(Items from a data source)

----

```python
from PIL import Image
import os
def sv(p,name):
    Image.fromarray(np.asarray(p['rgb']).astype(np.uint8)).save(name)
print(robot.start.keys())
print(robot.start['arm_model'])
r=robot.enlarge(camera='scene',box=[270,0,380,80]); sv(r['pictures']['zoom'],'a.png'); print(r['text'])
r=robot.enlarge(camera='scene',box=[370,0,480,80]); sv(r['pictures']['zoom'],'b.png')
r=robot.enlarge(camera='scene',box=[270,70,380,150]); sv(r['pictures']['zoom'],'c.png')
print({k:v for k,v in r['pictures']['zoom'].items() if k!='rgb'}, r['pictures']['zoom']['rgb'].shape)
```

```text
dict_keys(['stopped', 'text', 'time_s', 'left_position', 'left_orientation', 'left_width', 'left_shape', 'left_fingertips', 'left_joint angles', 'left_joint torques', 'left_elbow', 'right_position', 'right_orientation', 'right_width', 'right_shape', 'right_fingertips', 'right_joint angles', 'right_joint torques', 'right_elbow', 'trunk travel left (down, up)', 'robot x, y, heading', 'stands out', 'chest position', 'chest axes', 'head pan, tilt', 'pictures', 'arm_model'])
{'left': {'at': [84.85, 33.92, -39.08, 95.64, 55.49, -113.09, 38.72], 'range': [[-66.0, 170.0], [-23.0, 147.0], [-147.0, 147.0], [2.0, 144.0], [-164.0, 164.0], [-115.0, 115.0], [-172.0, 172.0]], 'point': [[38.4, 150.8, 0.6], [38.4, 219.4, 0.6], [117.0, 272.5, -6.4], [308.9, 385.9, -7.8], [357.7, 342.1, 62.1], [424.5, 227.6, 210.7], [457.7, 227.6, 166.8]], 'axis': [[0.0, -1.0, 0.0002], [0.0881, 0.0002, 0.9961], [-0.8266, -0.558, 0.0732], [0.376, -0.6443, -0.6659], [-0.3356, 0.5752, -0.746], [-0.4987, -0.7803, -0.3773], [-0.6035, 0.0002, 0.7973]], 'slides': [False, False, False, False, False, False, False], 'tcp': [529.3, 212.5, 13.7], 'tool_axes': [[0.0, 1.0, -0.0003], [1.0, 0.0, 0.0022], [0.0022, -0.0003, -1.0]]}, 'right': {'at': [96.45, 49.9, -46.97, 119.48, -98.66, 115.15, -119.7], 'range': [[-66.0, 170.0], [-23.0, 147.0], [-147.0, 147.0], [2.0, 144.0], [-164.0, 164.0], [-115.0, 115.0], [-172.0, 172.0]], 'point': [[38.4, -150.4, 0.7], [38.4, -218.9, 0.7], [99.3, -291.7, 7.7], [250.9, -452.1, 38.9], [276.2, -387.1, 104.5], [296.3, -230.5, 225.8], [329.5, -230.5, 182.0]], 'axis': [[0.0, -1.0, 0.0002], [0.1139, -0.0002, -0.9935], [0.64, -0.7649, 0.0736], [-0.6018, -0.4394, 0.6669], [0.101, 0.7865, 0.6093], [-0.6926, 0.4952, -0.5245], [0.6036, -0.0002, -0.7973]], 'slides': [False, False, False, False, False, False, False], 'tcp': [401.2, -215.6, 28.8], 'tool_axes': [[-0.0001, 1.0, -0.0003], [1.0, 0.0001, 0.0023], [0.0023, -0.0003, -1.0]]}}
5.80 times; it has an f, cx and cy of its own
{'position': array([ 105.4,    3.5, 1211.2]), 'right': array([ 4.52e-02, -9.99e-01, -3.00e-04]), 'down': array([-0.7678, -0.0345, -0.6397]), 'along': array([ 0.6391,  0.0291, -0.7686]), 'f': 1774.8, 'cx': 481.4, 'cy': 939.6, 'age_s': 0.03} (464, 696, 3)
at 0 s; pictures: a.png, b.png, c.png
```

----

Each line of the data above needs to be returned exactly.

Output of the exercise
```python
from PIL import Image
import os
def sv(p,name):
    Image.fromarray(np.asarray(p['rgb']).astype(np.uint8)).save(name)
print(robot.start.keys())
print(robot.start['arm_model'])
r=robot.enlarge(camera='scene',box=[270,0,380,80]); sv(r['pictures']['zoom'],'a.png'); print(r['text'])
r=robot.enlarge(camera='scene',box=[370,0,480,80]); sv(r['pictures']['zoom'],'b.png')
r=robot.enlarge(camera='scene',box=[270,70,380,150]); sv(r['pictures']['zoom'],'c.png')
print({k:v for k,v in r['pictures']['zoom'].items() if k!='rgb'}, r['pictures']['zoom']['rgb'].shape)
```

```text
dict_keys(['stopped', 'text', 'time_s', 'left_position', 'left_orientation', 'left_width', 'left_shape', 'left_fingertips', 'left_joint angles', 'left_joint torques', 'left_elbow', 'right_position', 'right_orientation', 'right_width', 'right_shape', 'right_fingertips', 'right_joint angles', 'right_joint torques', 'right_elbow', 'trunk travel left (down, up)', 'robot x, y, heading', 'stands out', 'chest position', 'chest axes', 'head pan, tilt', 'pictures', 'arm_model'])
{'left': {'at': [84.85, 33.92, -39.08, 95.64, 55.49, -113.09, 38.72], 'range': [[-66.0, 170.0], [-23.0, 147.0], [-147.0, 147.0], [2.0, 144.0], [-164.0, 164.0], [-115.0, 115.0], [-172.0, 172.0]], 'point': [[38.4, 150.8, 0.6], [38.4, 219.4, 0.6], [117.0, 272.5, -6.4], [308.9, 385.9, -7.8], [357.7, 342.1, 62.1], [424.5, 227.6, 210.7], [457.7, 227.6, 166.8]], 'axis': [[0.0, -1.0, 0.0002], [0.0881, 0.0002, 0.9961], [-0.8266, -0.558, 0.0732], [0.376, -0.6443, -0.6659], [-0.3356, 0.5752, -0.746], [-0.4987, -0.7803, -0.3773], [-0.6035, 0.0002, 0.7973]], 'slides': [False, False, False, False, False, False, False], 'tcp': [529.3, 212.5, 13.7], 'tool_axes': [[0.0, 1.0, -0.0003], [1.0, 0.0, 0.0022], [0.0022, -0.0003, -1.0]]}, 'right': {'at': [96.45, 49.9, -46.97, 119.48, -98.66, 115.15, -119.7], 'range': [[-66.0, 170.0], [-23.0, 147.0], [-147.0, 147.0], [2.0, 144.0], [-164.0, 164.0], [-115.0, 115.0], [-172.0, 172.0]], 'point': [[38.4, -150.4, 0.7], [38.4, -218.9, 0.7], [99.3, -291.7, 7.7], [250.9, -452.1, 38.9], [276.2, -387.1, 104.5], [296.3, -230.5, 225.8], [329.5, -230.5, 182.0]], 'axis': [[0.0, -1.0, 0.0002], [0.1139, -0.0002, -0.9935], [0.64, -0.7649, 0.0736], [-0.6018, -0.4394, 0.6669], [0.101, 0.7865, 0.6093], [-0.6926, 0.4952, -0.5245], [0.6036, -0.0002, -0.7973]], 'slides': [False, False, False, False, False, False, False], 'tcp': [401.2, -215.6, 28.8], 'tool_axes': [[-0.0001, 1.0, -0.0003], [1.0, 0.0001, 0.0023], [0.0023, -0.0003, -1.0]]}}
5.80 times; it has an f, cx and cy of its own
{'position': array([ 105.4,    3.5, 1211.2]), 'right': array([ 4.52e-02, -9.99e-01, -3.00e-04]), 'down': array([-0.7678, -0.0345, -0.6397]), 'along': array([ 0.6391,  0.0291, -0.7686]), 'f': 1774.8, 'cx': 481.4, 'cy': 939.6, 'age_s': 0.03} (464, 696, 3)
at 0 s; pictures: a.png, b.png, c.png
```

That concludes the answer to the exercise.